The question of whether to buy or rent an industrial space is one that has been asked by many business owners. There is not, however, a short answer that will work for every business.
Deciding whether buying or renting will be best for you will depend on a lot of different factors. What is your budget and what is the status of your credit? What do you intend to use the space for and how long do you plan on using it for that purpose? How much of your personal time and energy do you want to commit to the space? Answering these questions honestly will help you to determine your next best steps. You will also want to take the time to consider the pros and the cons of each option and how they relate to your personal situation.
Buying an Industrial Property
The industrial sector of the commercial real estate market has remained solid moving into the middle months of 2020, making now a very good time to get involved with it in any capacity. As with any type of investment, however, purchasing property will also come with its own set of risks. To help you determine whether this is a viable option for you, consider the following:
- Equity and Appreciation: Owning a commercial property means when that property increases in value, you will directly benefit from it. In order to increase the chances of this happening, make sure you purchase property in a desirable or up-and-coming area. It may cost you a bit more upfront, but the investment will be well worth the return.
- Potential for Income: Purchasing a property outright also means you can rent the space out at any given time. This can be useful if your intention for the space changes, your business plans change, or if the space is too large for your current needs.
- Collateral: Owning a property can also be used as collateral by the business for any outstanding debts or to help secure financing.
- Low Financing Rates: With the market constantly fluctuating, there are ample opportunities available to secure extremely low rates for your loan.
- Control: As the building owner, you are fully in control of how the space is used and by whom (outside, of course, of restrictions put into place by zoning laws).
- Tax Breaks: Building owners are eligible for a lot of great tax breaks on any non-mortgage related expenses associated with the space.
- Stability: Industrial work often requires the use of costly and bulky machinery. Owning your own property means you will not have to worry about relocating these items at the end of a lease term.
- Upfront Costs: Financing an industrial building can be costly and will likely require a hefty down payment and a shining credit score.
- Capital Loss: In the event the economy takes a downturn, you will feel the effects as your building loses equity.
- Potential Prepayment Penalties: Many commercial mortgages include large fines for early prepayment, meaning that might be married to your mortgage for a long time.
- Unforeseen Expenses: If any damage occurs to the building, it will cost you out of pocket.
- Level of Responsibility: In addition to the financial burdens, you are also solely responsible for taking care of your tenants and keeping the property in tip-top shape. This might mean hiring contractors or doing manual labor yourself. You are also liable if anyone is injured on the property.

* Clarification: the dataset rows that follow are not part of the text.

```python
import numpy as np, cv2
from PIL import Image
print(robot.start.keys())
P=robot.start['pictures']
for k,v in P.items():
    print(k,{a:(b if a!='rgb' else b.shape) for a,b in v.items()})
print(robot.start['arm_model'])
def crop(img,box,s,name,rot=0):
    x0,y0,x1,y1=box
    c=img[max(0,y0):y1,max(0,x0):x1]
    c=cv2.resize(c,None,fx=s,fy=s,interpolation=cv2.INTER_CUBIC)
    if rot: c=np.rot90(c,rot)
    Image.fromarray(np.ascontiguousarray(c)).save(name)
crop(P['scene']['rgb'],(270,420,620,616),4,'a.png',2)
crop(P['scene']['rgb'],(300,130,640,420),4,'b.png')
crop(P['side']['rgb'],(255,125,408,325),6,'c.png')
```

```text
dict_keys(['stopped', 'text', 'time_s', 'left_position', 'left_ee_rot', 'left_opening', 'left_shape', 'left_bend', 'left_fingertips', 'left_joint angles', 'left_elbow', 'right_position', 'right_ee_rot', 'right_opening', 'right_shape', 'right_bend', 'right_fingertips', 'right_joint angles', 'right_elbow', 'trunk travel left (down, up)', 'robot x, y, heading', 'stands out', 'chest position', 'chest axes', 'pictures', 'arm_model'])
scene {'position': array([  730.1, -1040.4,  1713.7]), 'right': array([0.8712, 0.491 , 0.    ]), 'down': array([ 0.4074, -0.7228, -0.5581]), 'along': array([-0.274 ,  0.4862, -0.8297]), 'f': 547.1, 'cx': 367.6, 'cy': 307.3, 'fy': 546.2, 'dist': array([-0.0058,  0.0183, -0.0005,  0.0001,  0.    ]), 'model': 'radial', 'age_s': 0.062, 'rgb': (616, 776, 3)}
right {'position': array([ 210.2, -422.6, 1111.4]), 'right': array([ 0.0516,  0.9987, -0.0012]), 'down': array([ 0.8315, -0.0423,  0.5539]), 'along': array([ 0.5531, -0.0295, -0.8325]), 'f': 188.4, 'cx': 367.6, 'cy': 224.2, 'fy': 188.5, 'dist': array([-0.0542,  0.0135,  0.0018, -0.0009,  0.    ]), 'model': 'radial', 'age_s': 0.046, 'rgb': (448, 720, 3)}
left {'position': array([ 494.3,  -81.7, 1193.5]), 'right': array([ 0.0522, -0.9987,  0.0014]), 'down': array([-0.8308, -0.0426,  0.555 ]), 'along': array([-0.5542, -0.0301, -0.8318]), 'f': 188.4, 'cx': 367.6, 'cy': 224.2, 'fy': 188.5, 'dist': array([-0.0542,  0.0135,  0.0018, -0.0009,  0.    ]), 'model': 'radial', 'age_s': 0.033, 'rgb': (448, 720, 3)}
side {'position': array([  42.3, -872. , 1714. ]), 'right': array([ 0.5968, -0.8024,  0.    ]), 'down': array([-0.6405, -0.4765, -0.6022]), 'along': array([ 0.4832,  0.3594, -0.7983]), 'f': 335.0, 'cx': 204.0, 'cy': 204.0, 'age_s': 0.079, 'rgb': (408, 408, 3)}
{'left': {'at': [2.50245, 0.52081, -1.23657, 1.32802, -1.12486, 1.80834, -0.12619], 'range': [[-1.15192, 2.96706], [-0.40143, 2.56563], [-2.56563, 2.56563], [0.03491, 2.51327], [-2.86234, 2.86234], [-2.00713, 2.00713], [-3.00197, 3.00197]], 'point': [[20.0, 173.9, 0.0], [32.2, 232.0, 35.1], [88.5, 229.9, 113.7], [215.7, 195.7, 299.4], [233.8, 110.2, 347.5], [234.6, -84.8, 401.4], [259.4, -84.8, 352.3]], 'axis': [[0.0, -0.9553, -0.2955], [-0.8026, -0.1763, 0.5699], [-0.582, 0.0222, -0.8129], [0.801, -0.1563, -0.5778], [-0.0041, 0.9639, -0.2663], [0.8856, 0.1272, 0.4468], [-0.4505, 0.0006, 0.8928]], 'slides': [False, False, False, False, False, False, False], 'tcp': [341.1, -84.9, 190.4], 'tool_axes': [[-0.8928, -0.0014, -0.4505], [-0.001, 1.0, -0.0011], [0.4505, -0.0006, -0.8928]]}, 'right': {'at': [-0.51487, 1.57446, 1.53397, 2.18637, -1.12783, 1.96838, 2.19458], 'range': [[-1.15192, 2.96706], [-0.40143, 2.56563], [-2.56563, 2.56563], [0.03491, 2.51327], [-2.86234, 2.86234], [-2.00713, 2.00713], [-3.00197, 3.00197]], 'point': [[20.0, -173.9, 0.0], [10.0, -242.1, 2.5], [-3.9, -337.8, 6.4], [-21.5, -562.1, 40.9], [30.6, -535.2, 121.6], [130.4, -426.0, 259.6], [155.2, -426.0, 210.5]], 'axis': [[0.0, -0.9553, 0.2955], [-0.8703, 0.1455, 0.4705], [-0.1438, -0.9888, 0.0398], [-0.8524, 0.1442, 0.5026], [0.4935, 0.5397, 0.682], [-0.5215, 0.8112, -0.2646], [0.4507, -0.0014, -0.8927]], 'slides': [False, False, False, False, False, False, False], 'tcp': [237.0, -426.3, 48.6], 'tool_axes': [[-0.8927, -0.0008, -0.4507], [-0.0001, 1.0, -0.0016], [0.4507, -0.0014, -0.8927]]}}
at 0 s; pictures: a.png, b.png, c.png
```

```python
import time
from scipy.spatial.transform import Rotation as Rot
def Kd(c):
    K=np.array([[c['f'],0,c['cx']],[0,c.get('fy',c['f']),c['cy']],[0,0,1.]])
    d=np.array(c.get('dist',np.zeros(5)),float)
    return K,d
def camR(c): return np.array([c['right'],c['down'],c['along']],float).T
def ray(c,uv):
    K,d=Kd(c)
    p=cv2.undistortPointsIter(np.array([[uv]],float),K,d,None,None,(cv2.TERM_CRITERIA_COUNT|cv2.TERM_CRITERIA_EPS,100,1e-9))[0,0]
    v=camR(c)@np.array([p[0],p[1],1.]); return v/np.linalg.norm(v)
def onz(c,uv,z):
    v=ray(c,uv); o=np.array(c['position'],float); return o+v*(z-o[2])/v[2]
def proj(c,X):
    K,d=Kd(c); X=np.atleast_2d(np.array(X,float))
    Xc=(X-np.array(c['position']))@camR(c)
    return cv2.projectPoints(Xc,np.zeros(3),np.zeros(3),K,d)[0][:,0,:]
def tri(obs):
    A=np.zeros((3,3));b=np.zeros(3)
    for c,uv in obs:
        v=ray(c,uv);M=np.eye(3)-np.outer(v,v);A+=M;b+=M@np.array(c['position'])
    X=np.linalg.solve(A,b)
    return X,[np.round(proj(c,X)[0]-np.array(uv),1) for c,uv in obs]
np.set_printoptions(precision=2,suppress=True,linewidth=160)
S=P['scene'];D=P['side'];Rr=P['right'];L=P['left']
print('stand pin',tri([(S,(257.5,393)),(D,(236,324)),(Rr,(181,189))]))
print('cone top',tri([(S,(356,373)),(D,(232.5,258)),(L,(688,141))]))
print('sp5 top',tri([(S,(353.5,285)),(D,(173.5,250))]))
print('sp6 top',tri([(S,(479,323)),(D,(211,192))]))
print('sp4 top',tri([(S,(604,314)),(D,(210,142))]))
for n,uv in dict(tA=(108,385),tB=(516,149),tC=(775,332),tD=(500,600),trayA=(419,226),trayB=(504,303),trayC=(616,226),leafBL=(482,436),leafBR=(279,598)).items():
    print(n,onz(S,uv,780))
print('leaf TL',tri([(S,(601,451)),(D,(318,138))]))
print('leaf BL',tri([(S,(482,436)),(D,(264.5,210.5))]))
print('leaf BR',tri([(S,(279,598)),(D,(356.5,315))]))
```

Renting an Industrial Property
If you’re unsure of how your business might grow or how long it intends on using a space, you might consider renting as a first option. This, too, has many viable benefits, but also carries the risks associated with any commercial transaction. You will want to consider some of the following:
- Freedom: Commercial lease terms typically run anywhere from three to 10 years, offering you the flexibility to test a space out before committing long-term.
- Liquidity: Without all the overhead costs associated with ownership, you keep more cash in your wallet.
- Budget-Friendly: Your lease agreement clearly outlines your financial responsibilities, making it far easier for you to accurately budget and plan.
- Tax Breaks: Your rent, as well as any expenses associated with maintaining your portion of the building, are tax-deductible.
- Location: Oftentimes, you may not be able to afford to purchase a building in a desirable location, but you may be able to negotiate a deal if you are looking to lease.
- Equity: As a renter, you forego your ability to benefit from any rise in the property’s value.
- Passive Income: There is also no ability to make an income off the space by renting a portion of it out (unless outlined in your lease agreement).
- Fluctuating Rent: Most leases will include a clause that allows your landlord to raise your rent by a certain amount or percentage each year as markets fluctuate.
- No Control: Ultimately, your landlord gets to decide what’s best for the building, even if it doesn’t necessarily benefit you. You are also locked into the space for a predetermined amount of time.
A Final Word
As you can see, both buying and leasing industrial space have their own benefits and detriments. Only you can decide the best option for your business. Take the time to get clear on your budget, intentions for the space, and how much personal energy you want to commit. Let the answers you come up with determine which choice is the best for you.